If you take a disease like 'high blood pressure' this can quite effectively be controlled by reducing salt intake and increasing urine output. The one is voluntary and the other is very inexpensive.

Yet we have ACE inhibitors, calcium channel blockers, beta blockers, ARBs and whatnot else 'available' and all at a royal cost. I wonder why?

Jonathan Erdman said...

The last few comments seem to be directing us to our nation's lack of health. If people do not take care of their bodies (and minds/soul/emotions/psyche/etc.), then this will result in a huge strain on the health care providers. But our American lifestyle dictates that we spend as much time as possible in "productive" ventures. We work as much as possible. We drive so as to get places as quickly as possible. But this results in obesity and a host of problems related to bodily inactivity and psychological stress.

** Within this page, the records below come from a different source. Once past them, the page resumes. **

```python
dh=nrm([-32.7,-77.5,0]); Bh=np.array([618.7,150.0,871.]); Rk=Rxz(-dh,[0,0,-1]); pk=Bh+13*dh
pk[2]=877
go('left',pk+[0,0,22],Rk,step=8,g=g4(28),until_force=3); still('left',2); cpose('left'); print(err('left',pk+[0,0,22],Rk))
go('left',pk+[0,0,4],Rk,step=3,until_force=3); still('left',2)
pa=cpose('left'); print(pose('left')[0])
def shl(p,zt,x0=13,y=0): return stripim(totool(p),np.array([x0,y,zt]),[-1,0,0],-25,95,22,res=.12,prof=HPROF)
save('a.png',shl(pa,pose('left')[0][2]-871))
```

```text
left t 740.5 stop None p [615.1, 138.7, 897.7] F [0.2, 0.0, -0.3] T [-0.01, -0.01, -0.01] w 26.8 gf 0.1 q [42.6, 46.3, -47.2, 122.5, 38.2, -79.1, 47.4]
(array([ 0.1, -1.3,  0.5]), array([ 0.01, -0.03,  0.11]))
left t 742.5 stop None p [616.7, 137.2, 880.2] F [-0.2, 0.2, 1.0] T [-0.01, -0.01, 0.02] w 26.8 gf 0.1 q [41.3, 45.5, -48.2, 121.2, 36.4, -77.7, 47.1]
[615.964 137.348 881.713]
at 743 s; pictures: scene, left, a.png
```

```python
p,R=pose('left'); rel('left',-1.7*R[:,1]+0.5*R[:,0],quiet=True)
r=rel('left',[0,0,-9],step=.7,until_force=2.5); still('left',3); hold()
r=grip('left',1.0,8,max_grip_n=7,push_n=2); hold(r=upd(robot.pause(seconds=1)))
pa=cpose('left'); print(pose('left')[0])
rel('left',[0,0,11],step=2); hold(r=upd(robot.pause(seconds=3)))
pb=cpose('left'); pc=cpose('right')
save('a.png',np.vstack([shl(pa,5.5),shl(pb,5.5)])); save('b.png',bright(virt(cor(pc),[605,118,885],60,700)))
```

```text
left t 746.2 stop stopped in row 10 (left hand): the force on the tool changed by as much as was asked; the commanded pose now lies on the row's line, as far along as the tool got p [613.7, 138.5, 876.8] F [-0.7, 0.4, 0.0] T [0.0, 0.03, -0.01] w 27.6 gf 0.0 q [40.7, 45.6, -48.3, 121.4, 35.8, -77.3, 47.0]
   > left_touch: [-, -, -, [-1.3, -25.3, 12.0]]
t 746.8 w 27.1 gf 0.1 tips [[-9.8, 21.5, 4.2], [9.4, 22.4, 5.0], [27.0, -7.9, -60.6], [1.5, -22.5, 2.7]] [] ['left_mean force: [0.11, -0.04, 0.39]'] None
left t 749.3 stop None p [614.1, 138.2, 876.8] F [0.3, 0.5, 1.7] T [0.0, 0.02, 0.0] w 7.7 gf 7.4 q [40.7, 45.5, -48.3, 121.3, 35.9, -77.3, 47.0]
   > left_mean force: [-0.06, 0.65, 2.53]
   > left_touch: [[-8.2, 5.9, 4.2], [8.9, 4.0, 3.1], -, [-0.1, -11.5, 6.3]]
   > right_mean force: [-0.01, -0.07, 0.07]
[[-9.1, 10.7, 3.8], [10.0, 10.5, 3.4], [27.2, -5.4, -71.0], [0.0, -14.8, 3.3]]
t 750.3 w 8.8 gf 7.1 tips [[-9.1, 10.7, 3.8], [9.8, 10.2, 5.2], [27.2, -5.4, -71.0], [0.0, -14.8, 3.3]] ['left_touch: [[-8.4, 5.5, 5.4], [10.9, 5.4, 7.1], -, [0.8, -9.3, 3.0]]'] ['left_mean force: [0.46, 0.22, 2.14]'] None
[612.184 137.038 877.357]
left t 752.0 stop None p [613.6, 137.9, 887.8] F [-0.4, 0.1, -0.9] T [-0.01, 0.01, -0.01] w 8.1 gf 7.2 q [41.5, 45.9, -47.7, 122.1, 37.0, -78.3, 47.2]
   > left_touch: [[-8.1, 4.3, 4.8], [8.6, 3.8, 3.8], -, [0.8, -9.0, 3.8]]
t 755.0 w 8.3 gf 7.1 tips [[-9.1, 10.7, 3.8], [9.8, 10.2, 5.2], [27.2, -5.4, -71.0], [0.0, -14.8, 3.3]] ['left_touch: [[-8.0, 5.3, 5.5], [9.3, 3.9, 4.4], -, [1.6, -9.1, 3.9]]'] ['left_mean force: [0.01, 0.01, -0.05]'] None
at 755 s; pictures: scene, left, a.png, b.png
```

Other nations have shorter work weeks. They use bicycles as a primary means of transportation. Sounds like simple ideas, but until we actually implement more healthy approaches to life, then it will continue to take its toll on our health. What we need is a shift in priorities.

Matt said...

Doyle,

Not at all. Personal responsibility is taking care of your health the best you can. As Sam eluded to, many diseases are fairly easy to treat, and even easier to prevent by following good health practices. Granted there is a lot of conflicting information when it comes to diet and exercise, but really most people don't even try. (I mean really try, not just a couple weeks after New Years)

Jon,

I agree. Since the French have been mentioned... Aren't they generally healthier as a population? Less burden on the system gives it a better chance for success.